DISP (Inhoud weergeven)

  1. Druk op (Inhoud weergeven) op het besturingswiel en selecteer daarna een gewenste functie.

  • Selecteerbare functies kunnen worden ingesteld met behulp van MENU 2 [DISP-knop (scherm)].

In de opnamefunctie


Graf. weerg.
Hiermee kunt u de basisopname-informatie afbeelden.
De sluitertijd en diafragmawaarde worden grafisch afgebeeld.
Alle info weergeven
Hiermee kunt u de opname-informatie afbeelden.
Geen info
Hiermee wordt geen opname-informatie afgebeeld.
Niveau
Hiermee kunt u een hulpaanduiding afbeelden waarmee de links-rechts-schuinstellingshoek van de camera wordt aangegeven. Als de camera horizontaal wordt gehouden, wordt de hulpaanduiding groen afgebeeld.
Histogram
Hiermee kunt u de luminantieverdeling grafische afbeelden (histogram).
Voor zoeker
Geschikt voor opnemen met een zoeker (los verkrijgbaar).

In de weergavefunctie


Info weergeven
Hiermee kunt u de opname-informatie afbeelden.
Histogram
Hiermee kunt u het histogram en de opname-informatie afbeelden.
Geen info
Hiermee wordt geen opname-informatie afgebeeld.

Grafische weergave
De grafische weergave toont de sluitertijd en de diafragmawaarde grafisch op het beeld zodat u het belichtingssysteem eenvoudig kunt begrijpen. De sluitertijdbalk en de diafragmawaardebalk geven de huidige instelwaarden aan.
A: Sluitertijd
B: Diafragmawaarde

Histogram afbeelden

Een histogram is een grafiek die de helderheid van een beeld weergeeft.
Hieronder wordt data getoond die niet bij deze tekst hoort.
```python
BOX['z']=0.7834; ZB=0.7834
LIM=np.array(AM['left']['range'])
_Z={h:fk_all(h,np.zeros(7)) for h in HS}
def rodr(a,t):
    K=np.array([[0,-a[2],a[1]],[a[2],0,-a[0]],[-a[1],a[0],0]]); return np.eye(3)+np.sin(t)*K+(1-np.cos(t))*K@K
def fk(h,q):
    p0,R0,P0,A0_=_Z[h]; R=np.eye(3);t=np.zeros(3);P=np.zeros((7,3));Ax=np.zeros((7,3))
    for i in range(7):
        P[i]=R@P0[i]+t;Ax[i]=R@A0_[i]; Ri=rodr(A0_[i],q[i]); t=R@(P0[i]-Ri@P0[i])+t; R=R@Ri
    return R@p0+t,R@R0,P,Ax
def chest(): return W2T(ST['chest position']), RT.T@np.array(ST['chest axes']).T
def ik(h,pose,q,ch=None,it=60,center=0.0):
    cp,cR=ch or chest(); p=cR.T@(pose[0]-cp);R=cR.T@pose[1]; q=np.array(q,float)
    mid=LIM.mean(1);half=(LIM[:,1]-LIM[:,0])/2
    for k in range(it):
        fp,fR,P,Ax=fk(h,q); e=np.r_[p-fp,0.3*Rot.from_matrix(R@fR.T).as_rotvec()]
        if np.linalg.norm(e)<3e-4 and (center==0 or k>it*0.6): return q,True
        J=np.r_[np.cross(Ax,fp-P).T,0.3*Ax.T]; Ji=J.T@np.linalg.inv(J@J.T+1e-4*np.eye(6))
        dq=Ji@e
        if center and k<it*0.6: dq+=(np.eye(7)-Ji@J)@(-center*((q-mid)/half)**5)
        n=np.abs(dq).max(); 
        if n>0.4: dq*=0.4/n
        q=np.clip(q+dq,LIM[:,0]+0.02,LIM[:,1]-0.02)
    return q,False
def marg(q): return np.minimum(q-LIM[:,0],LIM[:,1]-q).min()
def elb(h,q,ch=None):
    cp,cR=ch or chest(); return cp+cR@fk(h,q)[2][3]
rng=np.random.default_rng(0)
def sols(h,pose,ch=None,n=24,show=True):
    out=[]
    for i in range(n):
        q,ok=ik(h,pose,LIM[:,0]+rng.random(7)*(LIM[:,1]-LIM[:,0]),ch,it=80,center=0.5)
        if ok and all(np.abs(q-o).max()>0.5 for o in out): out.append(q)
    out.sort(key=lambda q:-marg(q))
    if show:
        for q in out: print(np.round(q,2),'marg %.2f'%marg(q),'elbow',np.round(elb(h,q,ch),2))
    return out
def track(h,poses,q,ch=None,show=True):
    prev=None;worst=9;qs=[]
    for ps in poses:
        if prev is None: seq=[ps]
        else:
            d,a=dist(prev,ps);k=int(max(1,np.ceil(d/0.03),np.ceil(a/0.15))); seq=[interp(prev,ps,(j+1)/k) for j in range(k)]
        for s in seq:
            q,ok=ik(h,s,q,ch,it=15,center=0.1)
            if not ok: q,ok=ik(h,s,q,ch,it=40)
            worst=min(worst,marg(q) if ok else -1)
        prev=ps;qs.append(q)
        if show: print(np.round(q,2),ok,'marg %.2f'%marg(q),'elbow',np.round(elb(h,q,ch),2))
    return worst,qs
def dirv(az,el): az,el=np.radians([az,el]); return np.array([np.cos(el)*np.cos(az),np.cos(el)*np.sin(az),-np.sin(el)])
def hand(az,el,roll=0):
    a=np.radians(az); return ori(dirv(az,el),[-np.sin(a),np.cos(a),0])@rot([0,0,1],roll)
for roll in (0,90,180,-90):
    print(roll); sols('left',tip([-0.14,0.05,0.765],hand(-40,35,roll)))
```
De grafiekweergave duidt op een helder beeld wanneer hij van links naar rechts gezien schuin omhoog loopt (A), en op en donker beeld wanneer hij van links naar rechts gezien schuin omlaag loopt (B).
  1. Druk in de opnamefunctie herhaaldelijk op (Inhoud weergeven) om het histogram af te beelden.

Opmerkingen
  • Het histogram wordt ook afgebeeld wanneer een enkel beeld wordt weergegeven, maar u de belichting niet kunt instellen.

  • Het histogram wordt niet afgebeeld tijdens:

  • Opnemen/weergeven van bewegende beelden

  • Opnemen in de functie [Panorama d. beweg.] of weergeven van panoramabeelden

  • Er kan een groot verschil optreden tussen de histogrammen die worden afgebeeld tijdens het opnemen en tijdens het weergeven, wanneer:

  • De flitser afgaat.

  • De sluitertijd lang of kort is.

  • Het histogram wordt mogelijk niet afgebeeld voor beelden die zijn opgenomen met een andere camera.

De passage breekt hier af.